#GELPedu - The Shared Responsibility of Learning with Charles Leadbetter
Leadbetter opened by talking about his paper that addressed Personalised Learning in 2004, which at the time was challenged and picked and apart - it is heartening that the discourse around personalised learning is so strong now.
There's enormous agreement about where we are at and what we need to do. Now we need to move on. The system that we have inherited is running into the sand. There is a sense that we want different things. We need to do something different to do something better.
But education is gripped by a cartel of fear.
Even when we praise the new we are holding on to the old models. Pisa is measuring measuring success of a an old model.
Making change is the blue arrow and often feels tumultuous.
There is a universal dialogue about competencies and fluencies needed for the 21C Learner.
What do we need to learning why?
How do we do it systematically?
Where does it happen and who's involved?
He then used the analogy of self checkout at the grocery store. The first few times is a struggle, but he is determined to show his independence. Then as he is masters it, he realises that he has been duped into being a checkout operator. Ultimately we are moving to to more and more being automated. We are all going to have to question what roles we will maintain as humans. We will have to question what our roles will actually be.
In many ways education equates to a 12 year training programme to become a not very good robot.

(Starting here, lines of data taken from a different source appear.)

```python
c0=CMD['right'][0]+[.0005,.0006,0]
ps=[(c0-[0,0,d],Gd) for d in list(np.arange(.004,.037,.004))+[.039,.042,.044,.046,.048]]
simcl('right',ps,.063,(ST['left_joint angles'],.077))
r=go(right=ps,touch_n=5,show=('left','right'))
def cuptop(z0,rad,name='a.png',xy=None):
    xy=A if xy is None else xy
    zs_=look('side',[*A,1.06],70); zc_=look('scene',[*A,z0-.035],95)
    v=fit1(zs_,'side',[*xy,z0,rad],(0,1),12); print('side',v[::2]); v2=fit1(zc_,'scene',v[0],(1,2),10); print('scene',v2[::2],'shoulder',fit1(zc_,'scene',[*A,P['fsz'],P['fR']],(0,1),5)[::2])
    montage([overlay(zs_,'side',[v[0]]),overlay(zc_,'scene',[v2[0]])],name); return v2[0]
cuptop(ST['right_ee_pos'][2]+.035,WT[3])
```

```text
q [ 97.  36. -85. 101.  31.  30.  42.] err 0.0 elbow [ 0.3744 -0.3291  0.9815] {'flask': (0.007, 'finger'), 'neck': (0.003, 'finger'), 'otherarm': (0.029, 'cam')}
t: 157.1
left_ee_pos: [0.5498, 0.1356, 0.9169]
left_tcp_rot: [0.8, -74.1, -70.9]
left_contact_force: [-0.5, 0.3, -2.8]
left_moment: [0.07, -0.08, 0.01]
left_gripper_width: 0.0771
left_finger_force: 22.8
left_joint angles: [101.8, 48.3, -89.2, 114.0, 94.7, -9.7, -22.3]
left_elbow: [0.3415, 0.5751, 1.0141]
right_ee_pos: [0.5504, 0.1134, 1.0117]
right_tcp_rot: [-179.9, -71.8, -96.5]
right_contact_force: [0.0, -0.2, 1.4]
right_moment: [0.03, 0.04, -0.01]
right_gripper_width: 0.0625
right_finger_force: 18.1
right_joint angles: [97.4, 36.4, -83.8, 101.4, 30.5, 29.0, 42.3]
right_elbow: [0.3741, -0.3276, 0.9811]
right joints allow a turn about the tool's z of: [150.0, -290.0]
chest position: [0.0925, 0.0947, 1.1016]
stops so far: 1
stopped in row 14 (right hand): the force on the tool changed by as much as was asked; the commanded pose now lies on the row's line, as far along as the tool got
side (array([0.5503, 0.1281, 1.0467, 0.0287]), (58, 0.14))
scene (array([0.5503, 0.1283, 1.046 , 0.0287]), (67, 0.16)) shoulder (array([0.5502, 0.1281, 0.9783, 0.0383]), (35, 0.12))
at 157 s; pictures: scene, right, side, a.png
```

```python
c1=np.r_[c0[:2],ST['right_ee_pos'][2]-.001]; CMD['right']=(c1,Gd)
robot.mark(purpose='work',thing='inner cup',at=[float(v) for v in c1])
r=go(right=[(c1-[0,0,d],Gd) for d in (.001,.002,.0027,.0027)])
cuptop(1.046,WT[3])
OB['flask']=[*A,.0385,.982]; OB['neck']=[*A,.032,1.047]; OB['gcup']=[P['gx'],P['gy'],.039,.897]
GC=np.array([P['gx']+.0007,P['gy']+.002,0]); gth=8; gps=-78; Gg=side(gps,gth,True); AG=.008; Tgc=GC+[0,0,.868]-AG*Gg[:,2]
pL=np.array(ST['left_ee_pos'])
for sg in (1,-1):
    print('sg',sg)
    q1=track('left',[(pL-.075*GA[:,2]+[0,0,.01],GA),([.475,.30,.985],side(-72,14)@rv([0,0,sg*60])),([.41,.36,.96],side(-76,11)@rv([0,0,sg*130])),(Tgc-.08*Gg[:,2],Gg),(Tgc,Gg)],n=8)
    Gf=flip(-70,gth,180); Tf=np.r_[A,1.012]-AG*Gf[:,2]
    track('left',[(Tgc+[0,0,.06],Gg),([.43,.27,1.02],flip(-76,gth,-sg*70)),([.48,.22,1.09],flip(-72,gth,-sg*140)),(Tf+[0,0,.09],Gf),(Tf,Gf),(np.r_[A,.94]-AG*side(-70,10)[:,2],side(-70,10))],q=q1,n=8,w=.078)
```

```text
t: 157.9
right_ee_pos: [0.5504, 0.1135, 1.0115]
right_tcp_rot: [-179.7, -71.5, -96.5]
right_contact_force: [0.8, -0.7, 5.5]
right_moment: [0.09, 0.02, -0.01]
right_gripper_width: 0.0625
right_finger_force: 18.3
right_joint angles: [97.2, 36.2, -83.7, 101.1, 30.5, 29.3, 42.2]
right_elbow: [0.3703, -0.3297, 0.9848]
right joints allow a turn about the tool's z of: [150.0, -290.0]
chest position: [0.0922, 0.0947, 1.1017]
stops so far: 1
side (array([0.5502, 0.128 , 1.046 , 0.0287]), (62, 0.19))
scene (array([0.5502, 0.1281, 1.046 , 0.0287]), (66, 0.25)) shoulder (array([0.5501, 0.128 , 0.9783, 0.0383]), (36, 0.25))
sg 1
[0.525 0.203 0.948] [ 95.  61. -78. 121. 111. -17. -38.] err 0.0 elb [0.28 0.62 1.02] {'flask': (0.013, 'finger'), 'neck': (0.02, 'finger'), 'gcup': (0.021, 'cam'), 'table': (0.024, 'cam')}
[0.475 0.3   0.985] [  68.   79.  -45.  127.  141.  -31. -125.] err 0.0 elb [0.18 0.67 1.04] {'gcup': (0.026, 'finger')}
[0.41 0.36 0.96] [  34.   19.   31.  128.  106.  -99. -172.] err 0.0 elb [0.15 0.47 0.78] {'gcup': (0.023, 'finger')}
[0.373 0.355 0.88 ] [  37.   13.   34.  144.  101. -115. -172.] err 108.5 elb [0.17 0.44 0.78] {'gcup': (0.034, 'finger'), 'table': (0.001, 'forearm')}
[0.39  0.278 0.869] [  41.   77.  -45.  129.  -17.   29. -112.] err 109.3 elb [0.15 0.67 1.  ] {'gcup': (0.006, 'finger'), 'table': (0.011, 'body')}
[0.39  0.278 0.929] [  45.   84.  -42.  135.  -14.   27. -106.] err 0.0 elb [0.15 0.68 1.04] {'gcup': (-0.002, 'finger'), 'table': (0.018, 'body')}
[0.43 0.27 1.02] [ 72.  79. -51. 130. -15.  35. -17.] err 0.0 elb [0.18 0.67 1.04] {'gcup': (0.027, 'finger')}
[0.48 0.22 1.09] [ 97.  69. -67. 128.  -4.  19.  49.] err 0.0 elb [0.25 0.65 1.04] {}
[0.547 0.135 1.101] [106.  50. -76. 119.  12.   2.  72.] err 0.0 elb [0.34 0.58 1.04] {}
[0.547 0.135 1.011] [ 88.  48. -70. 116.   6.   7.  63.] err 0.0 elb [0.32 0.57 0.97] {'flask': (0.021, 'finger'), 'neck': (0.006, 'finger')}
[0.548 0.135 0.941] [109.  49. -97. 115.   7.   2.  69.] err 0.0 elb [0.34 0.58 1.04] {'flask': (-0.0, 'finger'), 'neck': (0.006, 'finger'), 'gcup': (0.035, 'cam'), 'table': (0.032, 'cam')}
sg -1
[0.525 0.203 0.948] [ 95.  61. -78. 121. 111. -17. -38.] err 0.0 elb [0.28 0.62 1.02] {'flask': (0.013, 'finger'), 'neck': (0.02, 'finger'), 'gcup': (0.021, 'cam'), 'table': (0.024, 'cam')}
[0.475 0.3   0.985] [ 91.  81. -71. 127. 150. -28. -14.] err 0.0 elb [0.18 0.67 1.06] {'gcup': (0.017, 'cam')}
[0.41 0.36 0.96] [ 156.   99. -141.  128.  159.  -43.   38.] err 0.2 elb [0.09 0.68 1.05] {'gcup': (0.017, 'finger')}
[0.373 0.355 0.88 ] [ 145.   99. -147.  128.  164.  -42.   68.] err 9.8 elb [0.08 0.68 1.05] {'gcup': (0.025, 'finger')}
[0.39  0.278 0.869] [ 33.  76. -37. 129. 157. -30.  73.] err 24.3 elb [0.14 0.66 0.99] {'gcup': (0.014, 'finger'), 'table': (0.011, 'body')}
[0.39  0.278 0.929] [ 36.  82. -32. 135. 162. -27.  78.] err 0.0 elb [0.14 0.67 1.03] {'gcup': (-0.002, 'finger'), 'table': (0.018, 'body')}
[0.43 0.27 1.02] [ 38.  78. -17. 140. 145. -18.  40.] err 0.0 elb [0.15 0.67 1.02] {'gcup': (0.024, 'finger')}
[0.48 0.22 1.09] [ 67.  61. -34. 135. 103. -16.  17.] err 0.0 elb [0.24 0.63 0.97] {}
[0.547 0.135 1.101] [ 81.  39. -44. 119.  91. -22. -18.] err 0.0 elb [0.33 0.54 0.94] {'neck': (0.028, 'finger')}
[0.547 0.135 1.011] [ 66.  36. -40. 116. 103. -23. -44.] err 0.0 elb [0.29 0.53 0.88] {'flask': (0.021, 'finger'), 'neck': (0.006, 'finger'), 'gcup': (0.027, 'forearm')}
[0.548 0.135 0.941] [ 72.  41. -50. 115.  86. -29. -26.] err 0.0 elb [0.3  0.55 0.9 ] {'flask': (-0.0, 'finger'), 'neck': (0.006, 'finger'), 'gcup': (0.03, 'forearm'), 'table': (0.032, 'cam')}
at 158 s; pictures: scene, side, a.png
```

We need to be focusing on:
Problem solving
Problem solving
Opportunity seeking
Creating value and meaning
Purpose led collaborative agency
How do you achieve stuff that matters? With other people to live well as a human in a fragile age.
Charles Leadbetter sums up the competencies needed as:
Knowing
Questioning
Communicating
Collaborating
Making
Persistence
Purpose breeds capability. If education has a purpose and is going somewhere, then capability will come.
Passion is great, but it shouldn't stop at what you think should want to be. Passion should: excite, be diverse, test, stretch, deepen and should be open.
He posed four sets of questions:
Assessment: How do we assess it? Do we need to assess it?
Practice: How do we prepare people for doing this?
Policy: what's the enabling framework?
Framing: what language do we use? What do we call it?
If we call ourselves innovative, alternative, 21 century etc - we are in danger of being interesting but marginal.